In the further adventures of Throbbing Gristle as the most ingratiating band on the planet, the four original members turned on all the house lights in the Grand Ballroom last night, uncoiled an incessant low, seraphic noise from the stage, and started their first set in San Francisco since 1981’s famous show at Kezar Pavilion with “Very Friendly,” a peppy little tune about murdering children.
“No matter how fucking loud you yell,” declared a sort-of-almost-halfway-transgendered Genesis P-Orridge, “my voice will always be louder than yours.”
That could very well be Throbbing Gristle’s motto: Our voice will always be louder than yours. Of course, the band was quiet for years. In the aftermath of the Kezar show, they stopped performing, and the live album from that swan song, Mission of Dead Souls, served as a final spurt from one of the world’s most abrasive, interesting and unique groups. Last night’s return to the city of Dead Souls was a historic event, yes. It was also a sonically vicious onslaught, and its voice, definitely, was louder than yours.
In front of the speakers was not the healthiest place to be standing, where both physical and mental faculties were repeatedly strained by jarring stabs of digital knifeplay from the laptops of Chris Carter and Peter “Sleazy” Christopherson. And yet in front of the speakers was the most appropriate place to fully absorb the live experience, a full-body workout unavailable on Throbbing Gristle’s albums. The health of their audience is not a concern. The bass sounds blew loose-fitting clothes with each gut-churning wallop; up in the piercing tweeter range lay Cosey Fanni Tutti’s slide guitar abstractions; and in the middle of it all, the soul of the band, P-Orridge, delivering litany after litany on death, bondage, masturbation, mayhem and disorder.
In a blonde wig, orange blouse, pink skirt and brown vest, the bosomed P-Orridge commanded the stage, intractable during the frightening narratives of classic Throbbing Gristle material like 20 Jazz Funk Greats’ “What a Day” and “Persuasion,” and Mission of Dead Souls‘ “Something Came Over Me.”

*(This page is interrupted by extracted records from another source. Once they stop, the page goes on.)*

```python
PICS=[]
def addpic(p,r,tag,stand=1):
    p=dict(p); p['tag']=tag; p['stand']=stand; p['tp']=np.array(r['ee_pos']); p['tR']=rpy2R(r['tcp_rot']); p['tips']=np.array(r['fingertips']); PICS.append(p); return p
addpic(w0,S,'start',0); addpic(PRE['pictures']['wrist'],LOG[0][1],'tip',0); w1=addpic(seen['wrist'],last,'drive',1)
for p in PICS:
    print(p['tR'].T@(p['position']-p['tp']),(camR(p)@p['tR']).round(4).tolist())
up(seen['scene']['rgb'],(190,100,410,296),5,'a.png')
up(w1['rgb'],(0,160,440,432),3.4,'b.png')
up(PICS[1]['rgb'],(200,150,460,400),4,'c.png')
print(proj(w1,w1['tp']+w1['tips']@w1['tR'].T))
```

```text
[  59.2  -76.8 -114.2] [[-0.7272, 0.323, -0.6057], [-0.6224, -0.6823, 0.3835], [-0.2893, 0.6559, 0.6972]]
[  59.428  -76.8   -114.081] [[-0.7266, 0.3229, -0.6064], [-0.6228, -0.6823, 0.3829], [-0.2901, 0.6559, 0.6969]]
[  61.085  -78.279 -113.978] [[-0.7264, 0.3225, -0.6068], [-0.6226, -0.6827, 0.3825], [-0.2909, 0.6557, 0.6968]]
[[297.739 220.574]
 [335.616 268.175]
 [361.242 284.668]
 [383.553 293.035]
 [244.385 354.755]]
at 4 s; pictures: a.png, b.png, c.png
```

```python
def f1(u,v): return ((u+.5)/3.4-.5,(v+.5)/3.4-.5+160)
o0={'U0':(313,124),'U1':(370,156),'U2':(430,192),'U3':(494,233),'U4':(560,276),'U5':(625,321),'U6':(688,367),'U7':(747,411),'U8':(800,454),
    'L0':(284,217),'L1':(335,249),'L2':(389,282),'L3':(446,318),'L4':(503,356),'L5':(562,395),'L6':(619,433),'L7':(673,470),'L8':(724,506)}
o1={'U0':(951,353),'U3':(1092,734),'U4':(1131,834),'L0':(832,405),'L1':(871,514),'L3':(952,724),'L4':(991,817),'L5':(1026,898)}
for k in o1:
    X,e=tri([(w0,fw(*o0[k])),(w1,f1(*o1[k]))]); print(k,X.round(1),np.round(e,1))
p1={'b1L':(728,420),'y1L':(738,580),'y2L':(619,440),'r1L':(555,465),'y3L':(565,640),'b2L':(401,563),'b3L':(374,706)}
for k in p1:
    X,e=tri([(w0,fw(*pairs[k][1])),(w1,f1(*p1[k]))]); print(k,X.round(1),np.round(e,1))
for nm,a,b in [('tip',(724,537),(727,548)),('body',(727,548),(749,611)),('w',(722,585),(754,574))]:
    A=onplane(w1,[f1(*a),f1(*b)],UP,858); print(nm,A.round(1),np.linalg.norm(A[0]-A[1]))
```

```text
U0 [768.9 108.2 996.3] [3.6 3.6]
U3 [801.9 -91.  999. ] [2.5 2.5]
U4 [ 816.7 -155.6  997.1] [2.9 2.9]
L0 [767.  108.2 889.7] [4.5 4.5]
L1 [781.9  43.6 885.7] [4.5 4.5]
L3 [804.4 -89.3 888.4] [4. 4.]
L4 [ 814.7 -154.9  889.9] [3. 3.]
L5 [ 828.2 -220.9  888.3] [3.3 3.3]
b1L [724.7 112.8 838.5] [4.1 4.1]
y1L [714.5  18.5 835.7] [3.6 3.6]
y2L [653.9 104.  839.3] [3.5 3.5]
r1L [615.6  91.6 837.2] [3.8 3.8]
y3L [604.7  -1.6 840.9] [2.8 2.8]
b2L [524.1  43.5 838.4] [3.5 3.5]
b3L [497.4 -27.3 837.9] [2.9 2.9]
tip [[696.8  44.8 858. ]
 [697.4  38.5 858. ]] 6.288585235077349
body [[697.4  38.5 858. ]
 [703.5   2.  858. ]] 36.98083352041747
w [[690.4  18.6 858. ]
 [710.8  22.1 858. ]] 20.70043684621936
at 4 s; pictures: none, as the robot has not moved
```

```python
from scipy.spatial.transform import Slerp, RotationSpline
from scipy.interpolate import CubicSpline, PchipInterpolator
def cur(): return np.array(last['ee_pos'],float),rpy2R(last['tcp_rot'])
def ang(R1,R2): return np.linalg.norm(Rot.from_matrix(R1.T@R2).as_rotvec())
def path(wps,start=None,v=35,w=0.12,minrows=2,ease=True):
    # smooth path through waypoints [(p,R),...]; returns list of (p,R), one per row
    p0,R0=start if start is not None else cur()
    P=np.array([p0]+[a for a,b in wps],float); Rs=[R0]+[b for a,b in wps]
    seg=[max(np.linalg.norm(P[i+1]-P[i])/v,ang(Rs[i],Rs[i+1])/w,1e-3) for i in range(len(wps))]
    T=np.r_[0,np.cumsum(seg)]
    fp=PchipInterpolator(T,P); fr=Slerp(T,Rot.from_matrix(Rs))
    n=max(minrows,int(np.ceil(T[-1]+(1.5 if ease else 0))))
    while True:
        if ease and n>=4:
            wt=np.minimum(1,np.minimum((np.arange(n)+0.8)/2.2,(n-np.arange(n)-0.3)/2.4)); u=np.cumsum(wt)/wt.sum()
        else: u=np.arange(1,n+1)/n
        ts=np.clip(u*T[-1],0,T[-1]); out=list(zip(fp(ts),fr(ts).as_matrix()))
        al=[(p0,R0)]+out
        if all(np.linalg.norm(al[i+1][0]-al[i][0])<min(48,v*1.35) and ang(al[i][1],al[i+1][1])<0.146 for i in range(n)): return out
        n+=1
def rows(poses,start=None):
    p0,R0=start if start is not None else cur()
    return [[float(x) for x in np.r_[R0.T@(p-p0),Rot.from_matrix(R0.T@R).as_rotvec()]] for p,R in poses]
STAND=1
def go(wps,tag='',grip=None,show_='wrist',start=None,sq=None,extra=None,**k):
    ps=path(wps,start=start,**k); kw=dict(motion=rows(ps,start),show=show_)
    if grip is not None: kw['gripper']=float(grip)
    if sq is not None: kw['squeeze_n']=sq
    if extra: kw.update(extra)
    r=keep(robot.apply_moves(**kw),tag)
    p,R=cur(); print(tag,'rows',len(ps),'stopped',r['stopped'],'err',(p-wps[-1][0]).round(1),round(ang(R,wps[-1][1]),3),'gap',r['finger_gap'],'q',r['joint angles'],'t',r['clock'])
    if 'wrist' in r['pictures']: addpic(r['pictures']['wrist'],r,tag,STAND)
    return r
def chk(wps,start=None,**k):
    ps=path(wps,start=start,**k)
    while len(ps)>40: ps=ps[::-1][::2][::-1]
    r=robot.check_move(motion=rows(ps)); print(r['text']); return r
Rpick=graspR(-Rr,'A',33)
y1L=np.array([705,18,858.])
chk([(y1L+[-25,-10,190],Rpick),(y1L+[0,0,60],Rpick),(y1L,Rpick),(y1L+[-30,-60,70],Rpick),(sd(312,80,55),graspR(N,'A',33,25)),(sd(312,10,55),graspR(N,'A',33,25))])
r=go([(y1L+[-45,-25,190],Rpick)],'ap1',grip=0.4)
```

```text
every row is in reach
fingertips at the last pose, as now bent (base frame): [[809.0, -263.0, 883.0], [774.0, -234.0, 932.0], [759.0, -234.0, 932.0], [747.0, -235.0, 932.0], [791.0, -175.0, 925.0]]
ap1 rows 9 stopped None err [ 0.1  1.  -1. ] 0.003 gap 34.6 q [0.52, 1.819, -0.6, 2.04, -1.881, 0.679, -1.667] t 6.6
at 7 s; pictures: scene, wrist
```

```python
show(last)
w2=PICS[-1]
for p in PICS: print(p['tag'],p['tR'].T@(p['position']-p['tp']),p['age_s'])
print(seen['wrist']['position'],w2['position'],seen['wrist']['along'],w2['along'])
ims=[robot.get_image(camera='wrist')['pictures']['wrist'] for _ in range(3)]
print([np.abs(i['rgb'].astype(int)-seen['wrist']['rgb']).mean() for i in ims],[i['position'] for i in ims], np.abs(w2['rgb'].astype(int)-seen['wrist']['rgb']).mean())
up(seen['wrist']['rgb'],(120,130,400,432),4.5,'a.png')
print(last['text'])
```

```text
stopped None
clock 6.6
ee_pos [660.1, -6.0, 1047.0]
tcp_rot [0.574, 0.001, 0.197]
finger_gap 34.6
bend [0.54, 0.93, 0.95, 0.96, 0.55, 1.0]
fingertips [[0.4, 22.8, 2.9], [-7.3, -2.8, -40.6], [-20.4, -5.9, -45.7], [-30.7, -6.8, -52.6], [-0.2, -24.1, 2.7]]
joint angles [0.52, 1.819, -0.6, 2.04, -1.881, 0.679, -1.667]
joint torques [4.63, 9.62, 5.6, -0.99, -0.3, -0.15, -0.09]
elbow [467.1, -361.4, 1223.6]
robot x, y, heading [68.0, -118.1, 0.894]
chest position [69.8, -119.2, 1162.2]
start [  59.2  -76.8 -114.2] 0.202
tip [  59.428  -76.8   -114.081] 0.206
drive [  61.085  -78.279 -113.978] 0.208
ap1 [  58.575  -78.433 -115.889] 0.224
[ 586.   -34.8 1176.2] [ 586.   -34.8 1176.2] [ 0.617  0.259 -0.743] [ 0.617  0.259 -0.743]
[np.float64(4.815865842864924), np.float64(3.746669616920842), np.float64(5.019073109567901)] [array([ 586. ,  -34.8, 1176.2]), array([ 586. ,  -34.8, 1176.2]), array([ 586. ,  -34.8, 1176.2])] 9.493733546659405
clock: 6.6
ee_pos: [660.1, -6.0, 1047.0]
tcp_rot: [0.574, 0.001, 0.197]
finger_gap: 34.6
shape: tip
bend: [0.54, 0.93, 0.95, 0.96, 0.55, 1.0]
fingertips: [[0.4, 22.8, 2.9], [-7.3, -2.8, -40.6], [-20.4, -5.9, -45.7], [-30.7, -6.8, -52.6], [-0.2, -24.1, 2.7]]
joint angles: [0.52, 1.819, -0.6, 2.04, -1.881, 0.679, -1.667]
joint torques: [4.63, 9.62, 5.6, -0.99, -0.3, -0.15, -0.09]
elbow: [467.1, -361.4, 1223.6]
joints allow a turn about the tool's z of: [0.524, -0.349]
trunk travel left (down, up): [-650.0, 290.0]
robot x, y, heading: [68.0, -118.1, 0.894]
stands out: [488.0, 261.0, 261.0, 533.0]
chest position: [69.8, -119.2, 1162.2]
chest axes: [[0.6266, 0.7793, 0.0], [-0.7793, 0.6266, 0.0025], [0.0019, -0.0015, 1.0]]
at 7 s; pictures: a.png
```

A dash of humor came when a note was thrown on stage. “Genesis: Thank you for creating you,” P-Orridge read out loud, reciting the note. “Love, Stephanie. Call me.” Then, to make sure that everyone had a chance to write it down, P-Orridge twice read off Stephanie’s phone number. “Stephanie has brown hair, a blue dress, some cleavage,” he continued, “and she’s ready to be created with you.”
For as much as P-Orridge is painted as an antagonist, an iconoclast, and an artistic anarchist, he is still, in his heart, a human being. During the lone song played last night with the lights dimmed, the new song “Almost a Kiss,” he stepped back from each verse to unfurl his arms and plead to the skies for a love that had mysteriously disappeared. It was a dark, revelatory moment, unveiling the universal sadness that is so often shrouded in Throbbing Gristle’s industrial venom.
The show ended sweetly, with P-Orridge introducing his daughter Genesse to the crowd, and concluded with a long, long version of “Discipline,” which the up-till-then staid crowd took to heart by finally becoming undisciplined; bodies started moving, someone in the back dropped their drink, a fight broke out in the balcony. Finally, all the ingratiation had worked. Finally, Throbbing Gristle had made their grand return. And just like that, with an appreciative bow and no encore, they were gone again.